「アンチ日本国紀」活動に加勢した国会議員
9カ月間、編集を手がけてきた百田尚樹さん著『[新版]日本国紀』(幻冬舎文庫)が、11月17日にようやく発売の運びとなった。発売と同時に全国の大型書店で売り上げトップとなり、即日に重版が決まって、いま少しホッとしている。
3年前の単行本『日本国紀』は65万部のベストセラーとなったが、今回は大幅に加筆したとはいえ、その既刊本の文庫化という位置づけゆえ、どのぐらい売れるかを著者も版元も案じていた。ひとまず成功といえる結果を見たが、これもひとえに、本誌『Hanada』の読者の皆様はじめ、歴史認識を正しくしたいと思う方々のお蔭である。この場を借りて深く感謝を申し上げたい。

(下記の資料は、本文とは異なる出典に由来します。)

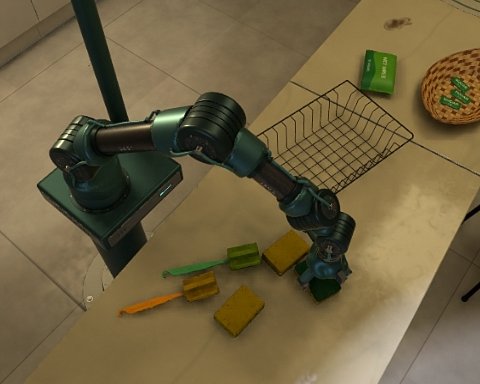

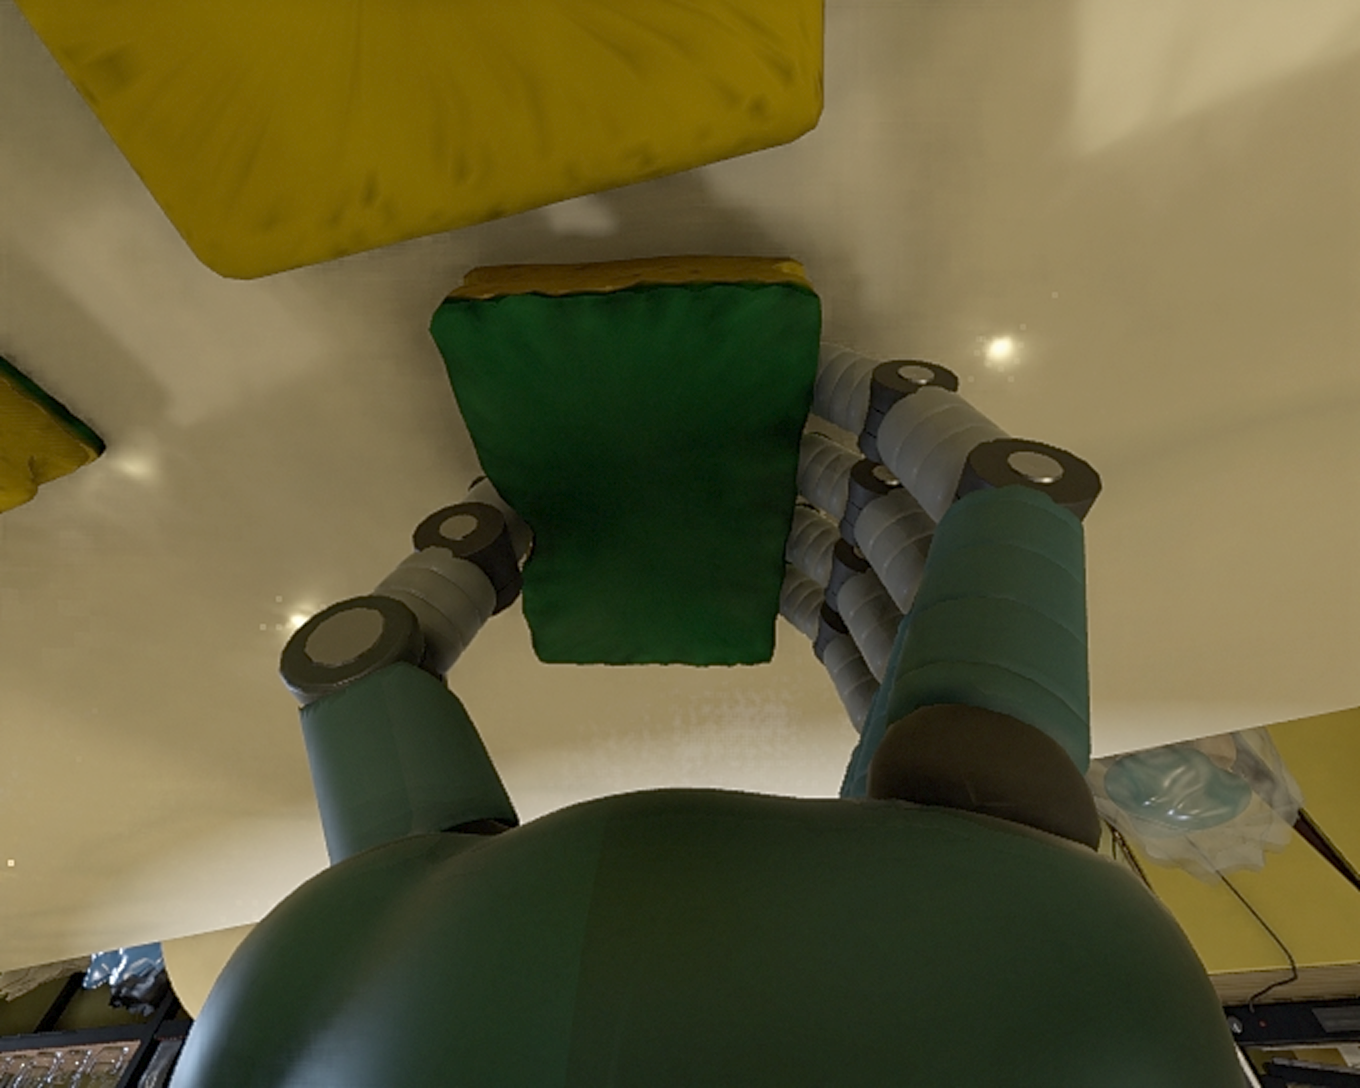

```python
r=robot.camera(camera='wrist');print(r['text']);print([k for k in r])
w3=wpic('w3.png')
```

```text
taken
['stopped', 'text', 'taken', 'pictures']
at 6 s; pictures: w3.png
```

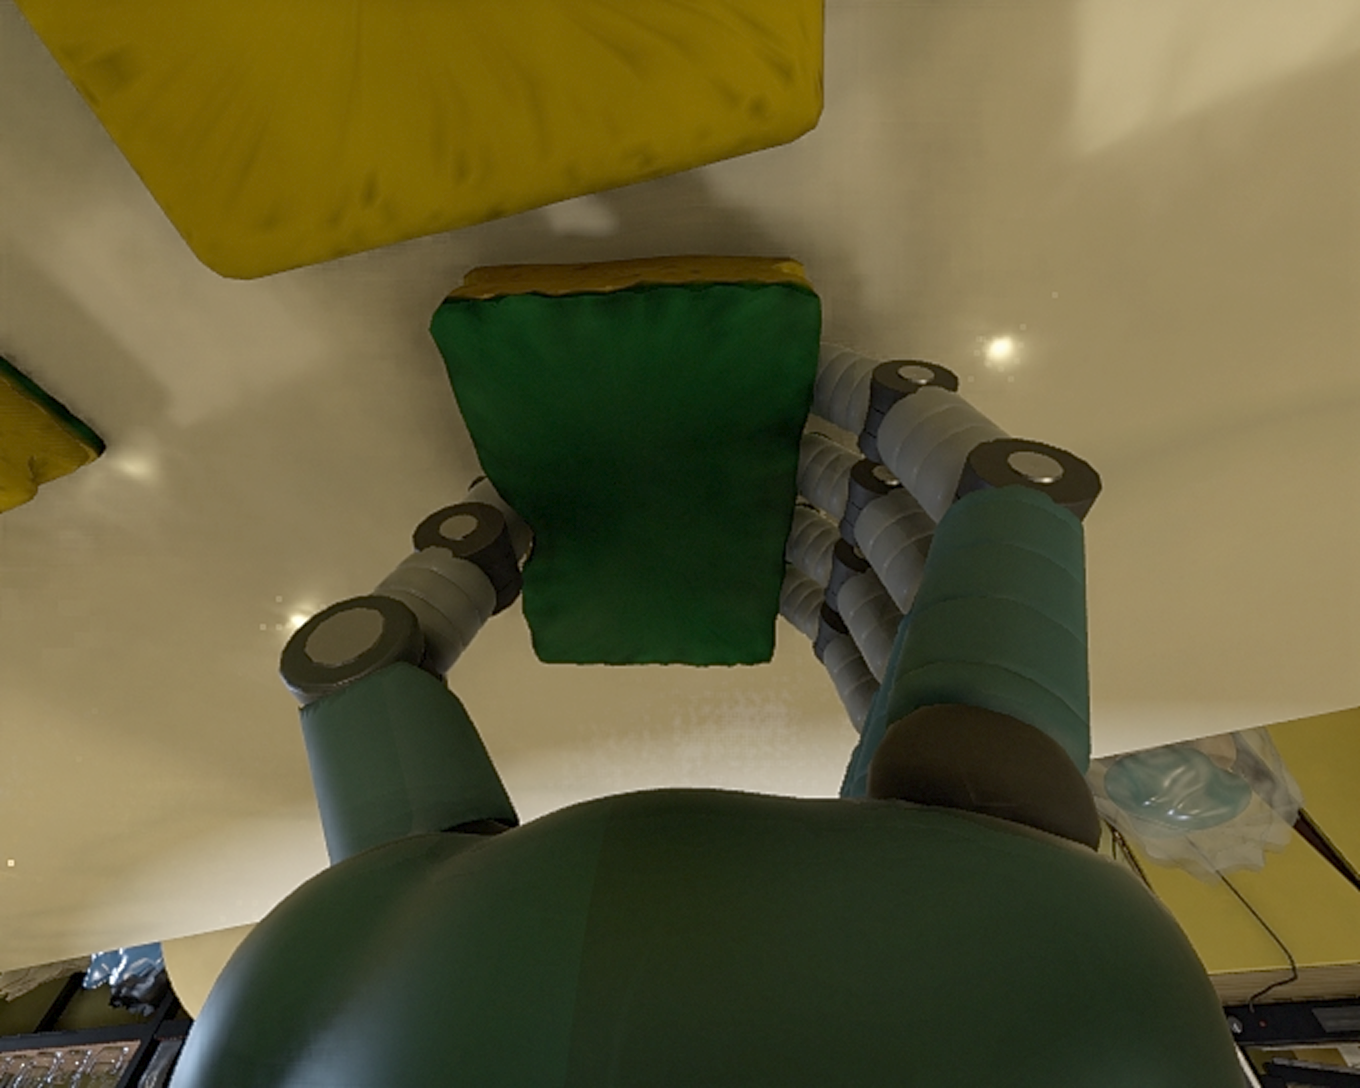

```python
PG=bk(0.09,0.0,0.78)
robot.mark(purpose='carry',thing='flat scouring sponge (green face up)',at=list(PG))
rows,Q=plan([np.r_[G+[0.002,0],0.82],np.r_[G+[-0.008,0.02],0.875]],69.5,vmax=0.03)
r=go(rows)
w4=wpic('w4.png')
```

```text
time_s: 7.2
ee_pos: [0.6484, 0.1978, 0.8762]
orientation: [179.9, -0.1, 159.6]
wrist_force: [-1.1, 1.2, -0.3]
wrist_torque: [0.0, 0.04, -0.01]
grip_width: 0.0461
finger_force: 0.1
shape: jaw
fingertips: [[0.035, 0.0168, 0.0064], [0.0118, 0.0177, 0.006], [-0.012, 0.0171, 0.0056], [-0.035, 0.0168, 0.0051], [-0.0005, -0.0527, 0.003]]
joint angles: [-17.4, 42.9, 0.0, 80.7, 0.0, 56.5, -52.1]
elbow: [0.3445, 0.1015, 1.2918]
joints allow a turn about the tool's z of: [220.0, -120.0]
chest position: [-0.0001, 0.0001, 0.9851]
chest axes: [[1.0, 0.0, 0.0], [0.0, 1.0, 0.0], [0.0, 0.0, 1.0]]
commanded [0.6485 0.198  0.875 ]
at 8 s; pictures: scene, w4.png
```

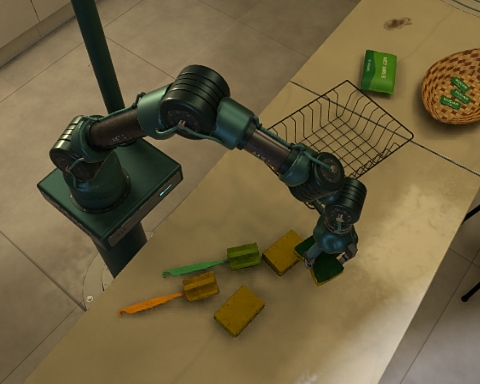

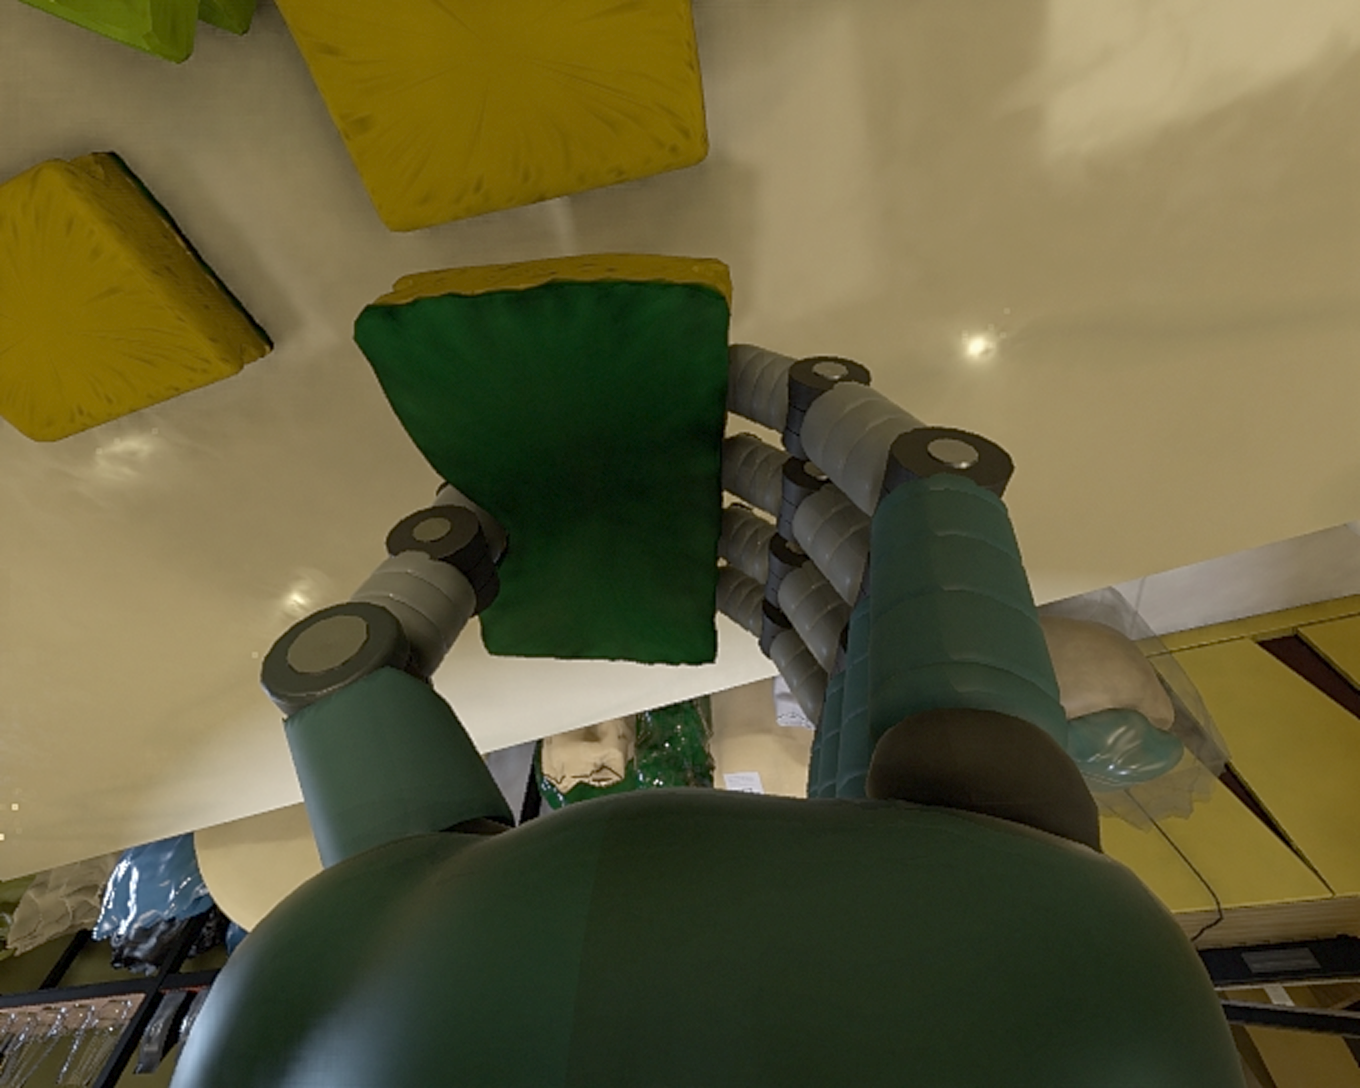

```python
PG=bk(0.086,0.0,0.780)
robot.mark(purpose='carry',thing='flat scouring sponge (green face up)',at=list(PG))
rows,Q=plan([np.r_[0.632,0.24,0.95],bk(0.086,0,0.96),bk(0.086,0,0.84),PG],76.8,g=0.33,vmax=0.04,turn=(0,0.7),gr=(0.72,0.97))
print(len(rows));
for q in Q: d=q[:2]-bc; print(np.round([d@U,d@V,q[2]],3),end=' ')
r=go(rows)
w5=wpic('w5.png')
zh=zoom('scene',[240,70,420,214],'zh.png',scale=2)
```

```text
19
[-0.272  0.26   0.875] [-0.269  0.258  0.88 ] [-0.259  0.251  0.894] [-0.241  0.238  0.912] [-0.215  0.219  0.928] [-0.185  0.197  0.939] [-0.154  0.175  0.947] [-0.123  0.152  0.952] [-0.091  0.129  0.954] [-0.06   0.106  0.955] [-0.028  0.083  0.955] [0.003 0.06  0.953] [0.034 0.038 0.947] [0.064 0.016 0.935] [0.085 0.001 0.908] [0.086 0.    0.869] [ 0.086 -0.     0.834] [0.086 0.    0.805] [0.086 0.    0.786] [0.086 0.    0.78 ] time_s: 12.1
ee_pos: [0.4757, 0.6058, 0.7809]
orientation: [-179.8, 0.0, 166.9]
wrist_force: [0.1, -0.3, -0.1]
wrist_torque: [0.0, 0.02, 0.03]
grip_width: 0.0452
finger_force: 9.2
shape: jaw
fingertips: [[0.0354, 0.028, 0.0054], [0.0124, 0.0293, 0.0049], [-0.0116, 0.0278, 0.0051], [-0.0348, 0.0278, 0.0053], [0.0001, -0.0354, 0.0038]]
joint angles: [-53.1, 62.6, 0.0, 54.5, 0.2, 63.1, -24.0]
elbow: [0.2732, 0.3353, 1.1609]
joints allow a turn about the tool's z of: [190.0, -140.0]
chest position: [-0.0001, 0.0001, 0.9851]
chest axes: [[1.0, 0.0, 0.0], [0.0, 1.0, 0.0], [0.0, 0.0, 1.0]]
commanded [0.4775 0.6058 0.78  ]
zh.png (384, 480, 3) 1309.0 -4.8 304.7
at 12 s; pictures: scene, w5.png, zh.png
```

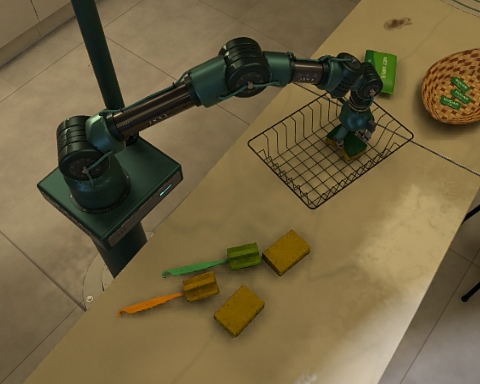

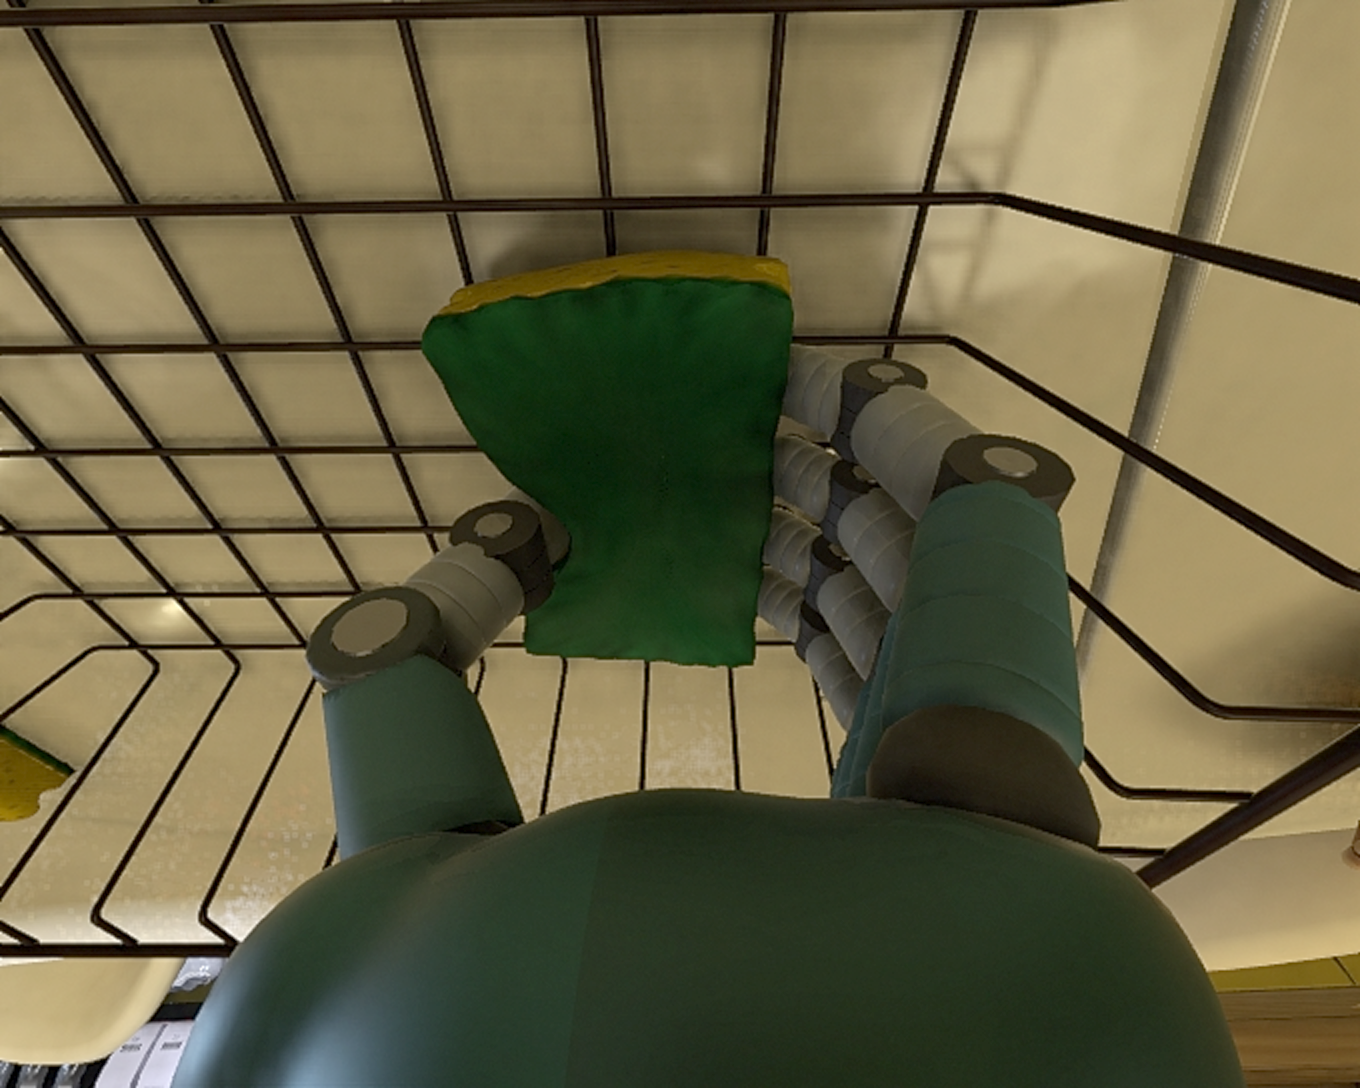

いま、あらためて『日本国紀』にまつわる現象から見えてくるものを少し書いていく。文庫版発売のちょうど1カ月前、ネット書店で予約が開始された時には、その日のうちに、最大手のアマゾンで本の売れ筋総合ランキング1位に躍り出た。
ただしこの現象は、3年前の単行本『日本国紀』でも経験していたので、今回、版元の幻冬舎も落ち着いていた。前回の経験から、初版部数をそれなりに確保しつつ適時に重版をする、たしかな「見通し」を持っていたといえるが、私の目から見ると、相当に静かで慎重な構えという印象でもあった。
というのも、前回は発売と同時に激しい「アンチ日本国紀」活動が始まり、版元もかなりの攻撃を受けたからである。
3年前の「アンチ日本国紀」活動は実に凄まじいものだった。
主導したのは、おなじみの左派文化人らだが(一部の保守系人士も攻撃に加勢した)、本そのものや著者、編集者である私にケチを付けるだけでは足らず、特定の大型書店に対する「不買運動」まで起こされたのには驚いた。加えて驚いたのは、その「アンチ」勢のなかに、与野党の国会議員が混じっていたことである。
どんなポンコツ議員だろうが、いやしくも国会議員のバッジを付けた者が民間人の表現物へのネガティブキャンペーンに加担するとは、想像を絶する「頭の悪さ」である。イデオロギーの左右を問わず、こういう人間に権力を持たせたら、たちまち国民の表現の自由を抑圧するにちがいない。
しかしいまのところは、いずれも与野党の「一票要員」に過ぎないので、直ちにその心配はないのが救いである。
この情けない一票要員議員らは別にしても、『[新版]日本国紀』を読み返すと、あらためて、いまの国会議員の不見識と頼りなさを思い知らされる。私たちはつい、「野党議員に比べたら自民党の議員はマシ」だなどと思いがちだが、この甘やかしは禁物である。